DOS HOMBRES ABSURDOS

TENGO en el hotel de continuo a mi lado —escribía César a Alzugaray— dos compañeros absurdos: el uno es un alemán de estos rojos, fornidos, de cogote cuadrado; el otro, un noruego delgado y fino. El alemán, que es comandante de no sé qué arma, es un hombre inquieto, que no comprendo qué demonios hace. Continuamente anda llevando y trayendo maletas y cajas, acompañado de un criado triste, vestido de negro, que parece que está renegando de su oficio. El comandante debe dedicarse por las mañanas a hacer gimnasia, porque desde mi cuarto, que está pared por medio del suyo, le oigo dar saltos y echar pesas al suelo, que deben ser de media tonelada cada una, a juzgar por el ruido que hacen.

Todo esto lo hace a la voz de mando, y cuando algún movimiento no le sale bien se riñe a sí mismo.

Este alemán no para un momento; abre la puerta del salón, lo atraviesa, se asoma a la ventana, toma un periódico, lo deja. Es un tipo que me pone nervioso.

El noruego, al principio parecía un hombre razonable, algo adusto. A mí me miraba foscamente; yo le contemplaba con parecida fosquedad y me lo figuraba un pensador, un ibseniano que tenía la imaginación perdida entre los hielos de su país. Alguna que otra vez le veía paseándose en el pasillo, frotándose las manos de una manera tan continua y tan frenética que sacaba un ruido de huesos.

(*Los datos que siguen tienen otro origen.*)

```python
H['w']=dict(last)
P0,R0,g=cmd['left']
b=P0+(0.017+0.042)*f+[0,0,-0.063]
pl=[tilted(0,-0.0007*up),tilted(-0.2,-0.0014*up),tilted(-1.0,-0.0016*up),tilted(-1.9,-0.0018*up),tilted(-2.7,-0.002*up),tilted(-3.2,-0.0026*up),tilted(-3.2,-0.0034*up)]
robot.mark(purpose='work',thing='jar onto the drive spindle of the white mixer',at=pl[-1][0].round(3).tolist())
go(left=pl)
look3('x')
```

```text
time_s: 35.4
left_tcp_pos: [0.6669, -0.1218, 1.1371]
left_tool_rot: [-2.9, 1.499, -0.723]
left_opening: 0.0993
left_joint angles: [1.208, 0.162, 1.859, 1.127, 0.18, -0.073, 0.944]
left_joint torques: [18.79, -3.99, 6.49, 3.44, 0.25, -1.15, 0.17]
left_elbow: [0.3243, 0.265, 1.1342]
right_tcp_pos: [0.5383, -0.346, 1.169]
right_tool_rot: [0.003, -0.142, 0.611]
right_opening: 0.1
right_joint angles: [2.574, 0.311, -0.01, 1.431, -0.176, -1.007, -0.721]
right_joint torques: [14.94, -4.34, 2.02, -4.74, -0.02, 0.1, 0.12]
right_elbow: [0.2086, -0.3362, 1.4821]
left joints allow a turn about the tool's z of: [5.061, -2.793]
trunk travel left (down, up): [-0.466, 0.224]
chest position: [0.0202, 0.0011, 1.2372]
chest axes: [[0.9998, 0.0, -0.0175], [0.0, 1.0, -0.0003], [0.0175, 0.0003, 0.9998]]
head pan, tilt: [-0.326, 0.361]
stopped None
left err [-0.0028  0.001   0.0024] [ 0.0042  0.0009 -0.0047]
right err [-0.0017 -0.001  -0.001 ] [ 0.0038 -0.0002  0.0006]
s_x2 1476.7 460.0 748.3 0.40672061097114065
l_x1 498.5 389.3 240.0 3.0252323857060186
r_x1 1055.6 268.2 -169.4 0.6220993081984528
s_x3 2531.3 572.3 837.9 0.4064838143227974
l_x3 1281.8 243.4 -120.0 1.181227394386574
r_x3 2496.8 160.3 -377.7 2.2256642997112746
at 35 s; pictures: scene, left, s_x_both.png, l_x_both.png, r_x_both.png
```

De pronto, este señor se transforma como por arte de magia, empieza a bromear con los criados, baila agarrado a una silla, y el otro día lo vi solo dando vueltas al salón con un sombrero de papel en la cabeza, como los chicos que juegan a los soldados, y tocando una corneta, también de papel.

Le miré atónito, él se sonrió como un niño y me preguntó si me molestaba.

—No, no; nada de eso —le dije.

He preguntado en el hotel si este hombre está loco, y me han dicho que no, que es un profesor, un hombre de ciencia, a quien se conoce que le dan estos extraños arrechuchos de alegría.

Otra de las ocurrencias del noruego ha sido componer una serenata, una melodía vulgarísima que a ti te indignaría y que la ha dedicado A la bella Italia. Él mismo ha puesto la letra en italiano; pero como no sabe música, ha mandado venir a un pianista y le ha hecho escribir su serenata. Sobre todo, lo que quiere es que tenga mucho sentimiento; así que el pianista ha intercalado una serie de acotaciones con muchas pausas, que han dejado al noruego satisfecho. Casi todas las noches se canta la serenata A la bella Italia. Alguno que se quiere divertir se pone al piano, el noruego toma una actitud lánguida y entona su serenata. Unas veces va delante, otras detrás del piano, pero invariablemente cuando acaba oye el estrépito de los aplausos y saluda muy entusiasmado.

No sé si es que la gente se ríe de él, o si es él quien se ríe de la gente.

El otro día me dijo, en italiano macarrónico:

—Señor español; yo tengo buena vista, buen oído, buen olfato y… mucho sentimiento.

Yo no comprendí bien lo que me quería dar a entender y no le hice caso. Parece que el noruego se va pronto, y a medida que se acerca el día de la marcha se va poniendo fúnebre.